An international research effort has lead to the successful creation of the first Bose-Einstein condensate (BEC) in space.
Bose-Einstein condensates are a pretty exotic kind of matter. They're created by chilling atoms of low-density gases to almost as low as temperature will go. In the frigid expanses of near-absolute-zero, the atoms bunch up to create a very dense quantum state.
They're not just for show, either. Researchers are very interested in getting their (figurative) hands on BECs so they can run their tests and see exactly what these substances can do. The theory, at least, suggests that their weird state would make BECs ideal sensors for certain applications -- such as picking up on gravitational waves.
And now, the catch
It's almost impossible to synthesize BECs under normal conditions on Earth. Rather, it's next to impossible on any sizeable chunk of space rock; gravity interferes with the devices used to produce and study these condensates.
Our workaround so far was to strap all this (very expensive, mind you) gear onto towers and then drop it. Yep, straight down. This simulates a zero-gravity environment (gravity pulling down is canceled out by inertia pulling upwards) for a few split seconds, making the process viable during the fall. Needless to say, not very much can be achieved during this time, so researchers working with BECs have long pinned their eyes and hopes on an environment that's proudly gravity-free: outer space.

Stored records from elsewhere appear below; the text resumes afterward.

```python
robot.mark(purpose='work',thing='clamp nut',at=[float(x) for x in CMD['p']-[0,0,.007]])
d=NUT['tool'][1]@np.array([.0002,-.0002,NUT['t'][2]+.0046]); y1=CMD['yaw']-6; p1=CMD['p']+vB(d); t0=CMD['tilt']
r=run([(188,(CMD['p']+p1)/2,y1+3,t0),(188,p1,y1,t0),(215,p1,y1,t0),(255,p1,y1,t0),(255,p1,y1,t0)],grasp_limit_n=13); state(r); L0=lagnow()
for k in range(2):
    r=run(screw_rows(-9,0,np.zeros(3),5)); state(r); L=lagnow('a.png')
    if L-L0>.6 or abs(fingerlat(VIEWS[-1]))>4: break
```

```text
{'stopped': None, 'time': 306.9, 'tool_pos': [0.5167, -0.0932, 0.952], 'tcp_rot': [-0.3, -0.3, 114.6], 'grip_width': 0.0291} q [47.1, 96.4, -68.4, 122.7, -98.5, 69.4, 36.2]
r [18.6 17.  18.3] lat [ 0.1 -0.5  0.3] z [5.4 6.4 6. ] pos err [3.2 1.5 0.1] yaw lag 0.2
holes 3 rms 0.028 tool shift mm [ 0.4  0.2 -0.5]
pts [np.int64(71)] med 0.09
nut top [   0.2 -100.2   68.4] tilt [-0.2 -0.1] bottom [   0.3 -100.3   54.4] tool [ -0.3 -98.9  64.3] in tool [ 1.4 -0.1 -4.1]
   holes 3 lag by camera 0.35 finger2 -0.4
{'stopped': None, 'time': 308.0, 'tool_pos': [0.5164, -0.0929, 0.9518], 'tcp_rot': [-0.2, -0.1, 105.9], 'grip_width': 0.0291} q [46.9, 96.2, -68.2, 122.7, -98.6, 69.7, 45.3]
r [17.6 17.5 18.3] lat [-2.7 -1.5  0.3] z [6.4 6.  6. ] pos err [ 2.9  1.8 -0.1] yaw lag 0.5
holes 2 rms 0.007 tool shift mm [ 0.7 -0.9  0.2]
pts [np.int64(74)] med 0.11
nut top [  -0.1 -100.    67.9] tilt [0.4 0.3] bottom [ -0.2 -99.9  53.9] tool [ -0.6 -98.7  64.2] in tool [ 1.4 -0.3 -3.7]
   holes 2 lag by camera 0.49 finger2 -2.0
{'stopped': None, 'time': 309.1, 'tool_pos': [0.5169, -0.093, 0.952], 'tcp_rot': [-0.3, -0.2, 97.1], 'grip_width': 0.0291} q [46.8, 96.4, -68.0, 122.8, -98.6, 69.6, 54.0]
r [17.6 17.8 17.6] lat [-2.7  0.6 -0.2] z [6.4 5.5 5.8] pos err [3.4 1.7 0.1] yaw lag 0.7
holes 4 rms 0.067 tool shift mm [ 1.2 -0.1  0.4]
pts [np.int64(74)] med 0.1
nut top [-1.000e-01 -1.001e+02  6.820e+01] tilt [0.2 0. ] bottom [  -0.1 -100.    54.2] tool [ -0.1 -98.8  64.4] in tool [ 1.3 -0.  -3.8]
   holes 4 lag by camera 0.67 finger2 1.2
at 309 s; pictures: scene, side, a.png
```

The U.S. is already hard at work in furbishing these scientists with the toys they need. Last May, NASA blasted a space-based BEC research platform called the Cold Atom Laboratory towards the International Space Station (ISS). However, the laboratory is yet to become fully operational.
So, in the meantime, a quite sizeable group of researchers from Europe and the U.S. have joined hands to launch a tiny, BEC-producing device to orbit. It also contained devices capable of running a host of experiments on the substance. This experiment functioned on the same principle as the tower-dropping ones, by using low-gravity and zero-gravity environments in space.
The device consisted of a capsule with, various electronics, a chip of rubidium-87 atoms, some lasers, and a power source. The team activated the device once the rocket hit an altitude of 243 km (150 miles). A stable BEC was produced in just 1.6 seconds, the authors report, and the device carried out 110 preprogrammed experiments in the six minutes before the rocket landed back to Earth.
This BEC marks the first ever substance of its kind produced in space, the team adds.
The paper "Space-borne Bose–Einstein condensation for precision interferometry" has been published in the journal Nature.